General Investment Considerations
Fiduciaries of a Plan (including, without limitation, an entity whose assets include plan assets, including, as applicable, an insurance company general account, insurance company separate account or collective investment fund) considering the purchase of the securities should consult with their legal advisors concerning the impact of ERISA and the Code and the potential consequences of making an investment in the securities with respect to their specific circumstances. Each Plan fiduciary should take into account, among other considerations:
whether the Plan’s investment could give rise to a non-exempt prohibited transaction under ERISA or Section 4975 of the Code,
whether the fiduciary has the authority to make the investment,
the composition of the Plan’s portfolio with respect to diversification by type of asset,
the Plan’s funding objectives,
the tax effects of the investment,
whether our assets would be considered plan assets, and
whether, under the general fiduciary standards of investment prudence and diversification an investment in these shares is appropriate for the Plan taking into account the overall investment policy of the Plan and the composition of the Plan’s investment portfolio.
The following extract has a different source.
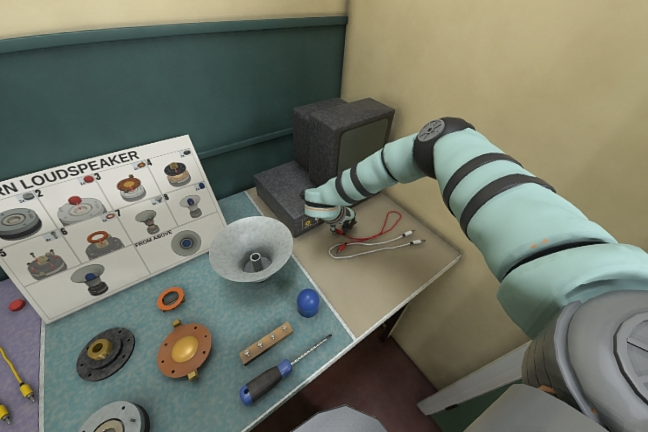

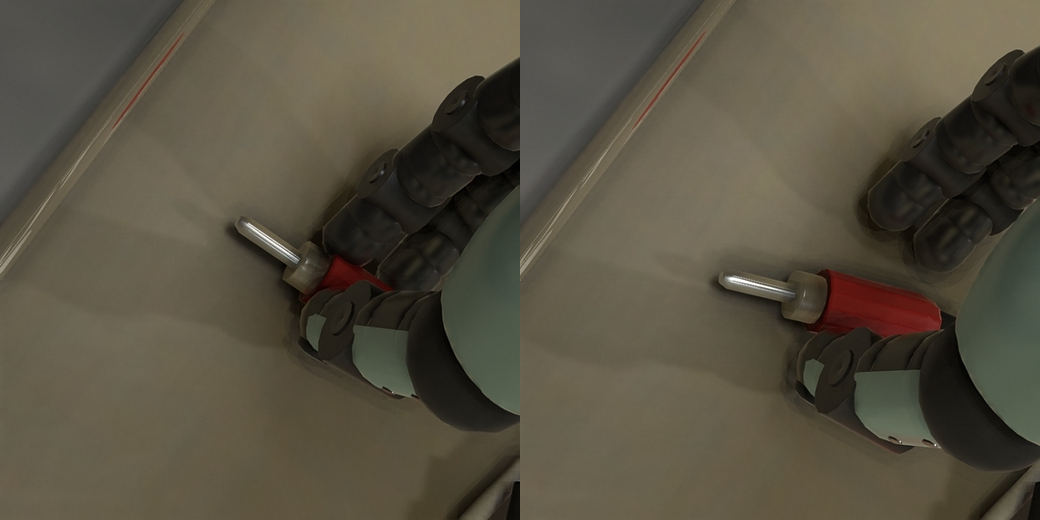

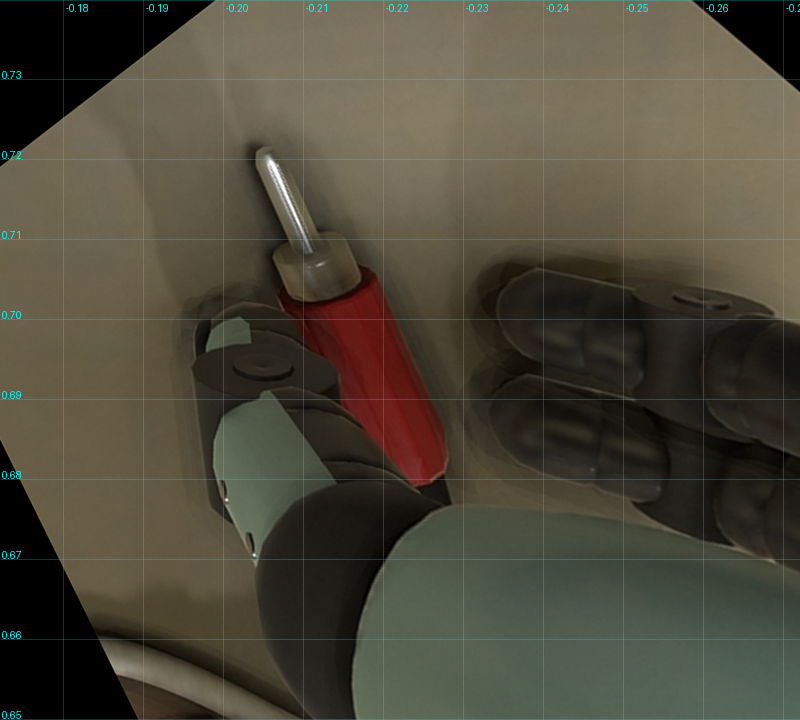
The discussion of ERISA and Section 4975 of the Code contained herein is, of necessity, general and does not purport to be complete. Moreover, the provisions of ERISA and Section 4975 of the Code are subject to extensive and continuing administrative and judicial interpretation and review. Therefore, the matters discussed above may be affected by future regulations, rulings, and court decisions, some of which may have retroactive application and effect.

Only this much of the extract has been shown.